Watch Me Fall (Ross Siblings, #5)(20)
Silence stretched out between the two of them, filled with only crickets and frogs and the lowing of a distant cow. True to her ground rules, Starla didn’t say anything, but he felt her looking at him.
“From her hospital bed, Macy told me to get out of her life. I didn’t want to, but I listened. Shelly…she was a rebound. Simple as that. We were careless, and she got pregnant. I thought marrying her was the right thing to do, the right thing for the daughters we knew we were having. Hell, maybe it was—I don’t even know. Maybe we should’ve tried harder to make it work for them if not for us. For a while, we did. But when everything you have is built on a lie, the truth comes out eventually, whether you want it to or not.”
“The truth that you’re still in love with Macy?”

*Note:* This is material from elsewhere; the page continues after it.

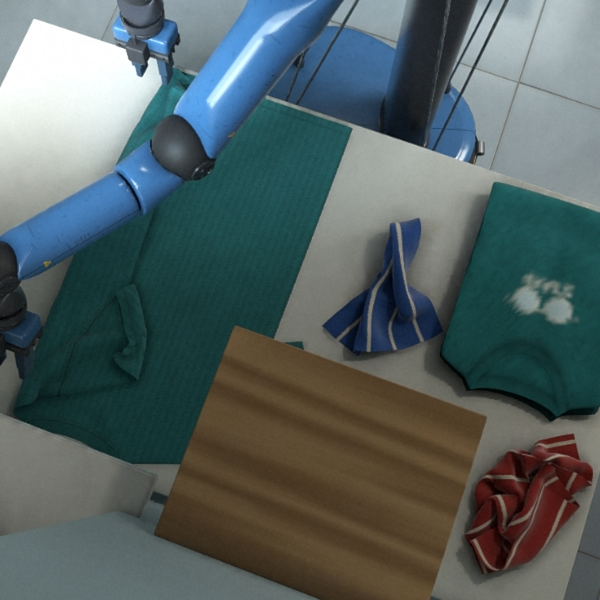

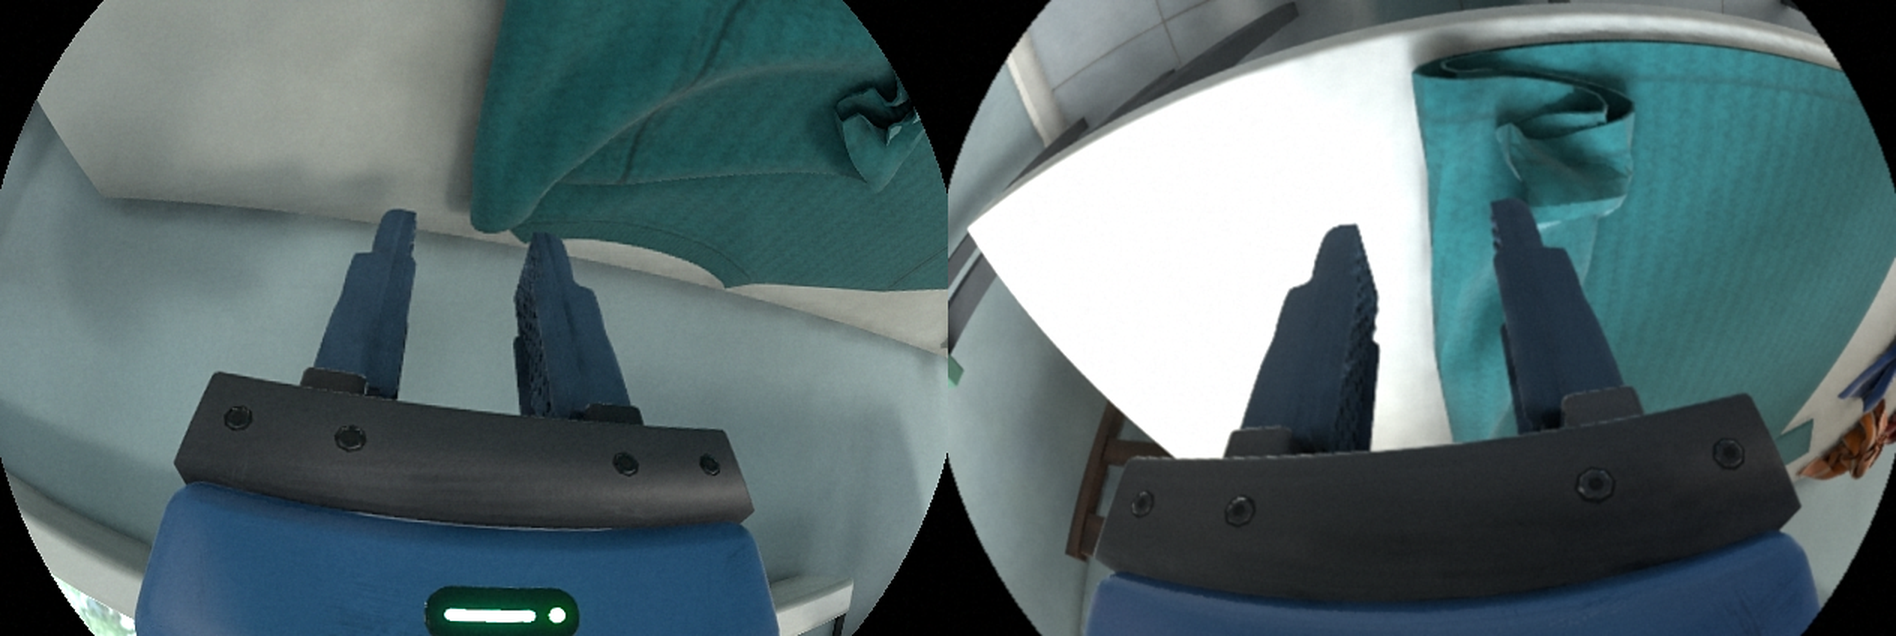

He wanted to move, to fidget, to shift his weight, to turn the blunt question aside—but Starla was watching him like…like Shelly used to whenever Macy’s name came up. “She decided I was.”
“Were you? Are you?”
“Hey, I thought you weren’t going to ask questions.”

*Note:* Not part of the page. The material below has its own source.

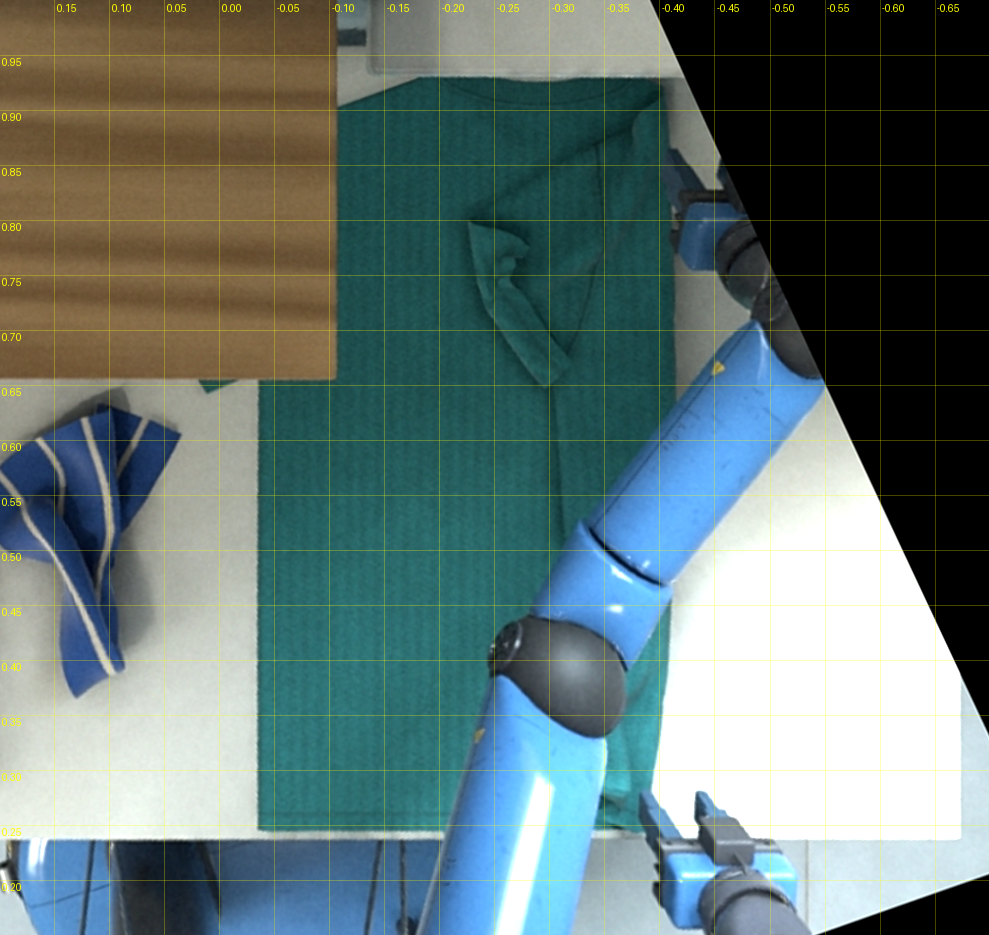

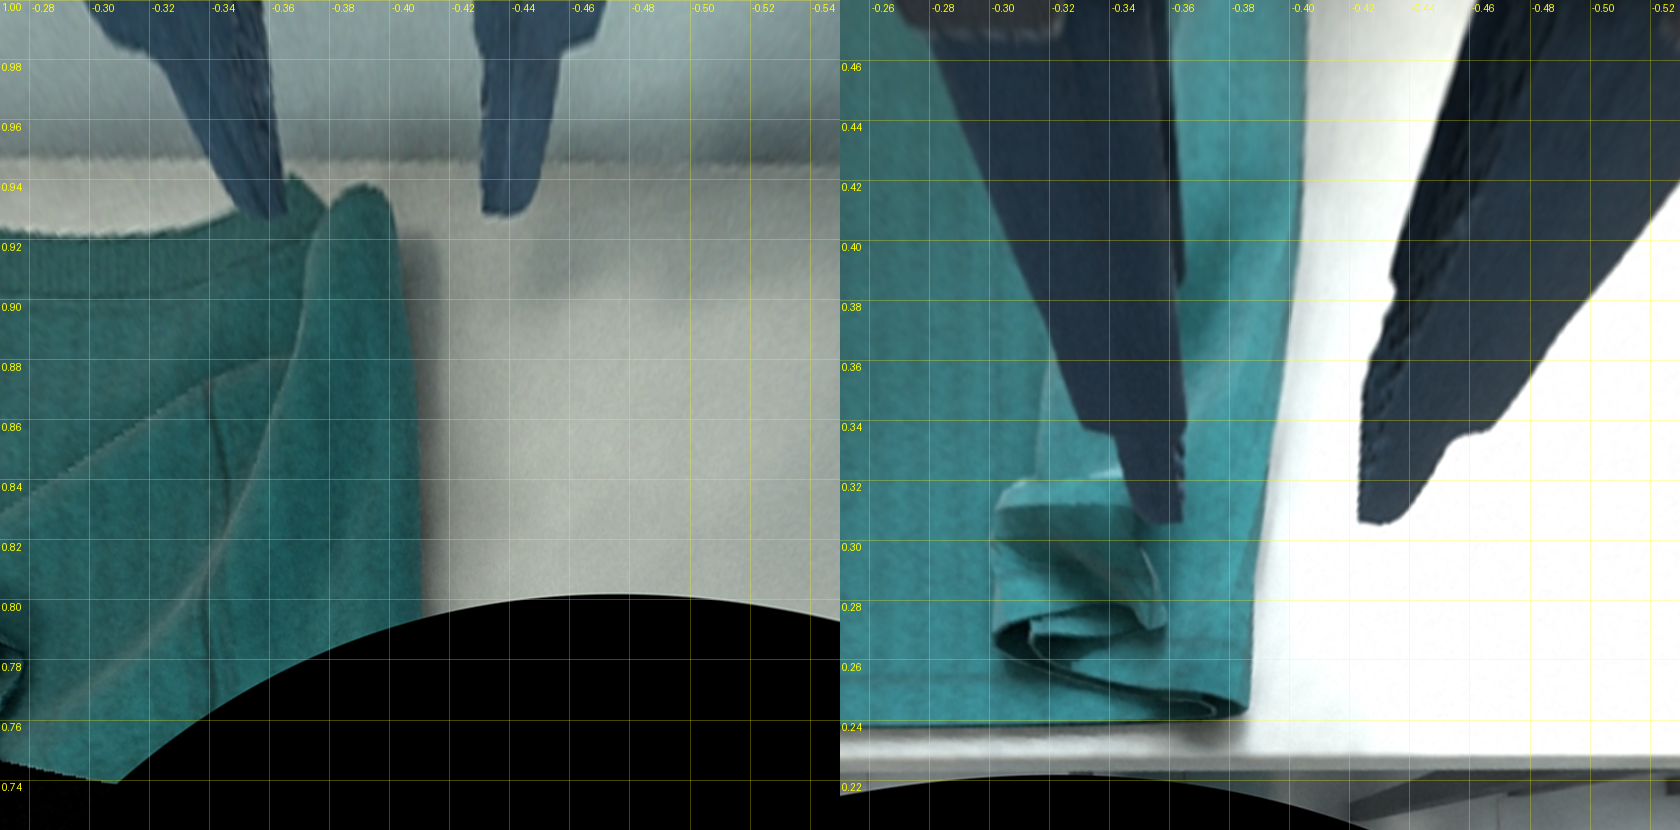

“All right,” she said innocently, relieving him from the weight of her assessing eyes and looking up at the sky again with a little smile curving her full lips.
“Now. It’s my turn.”
“Ugh. You don’t even have to ask. You know everything you need to know about Max—”
“Brian.”
The bottle actually slipped from her fingers, and for a second, she fought to reclaim her grip on it. He drank from his own, respectfully letting her recover without staring her down the way she’d done him.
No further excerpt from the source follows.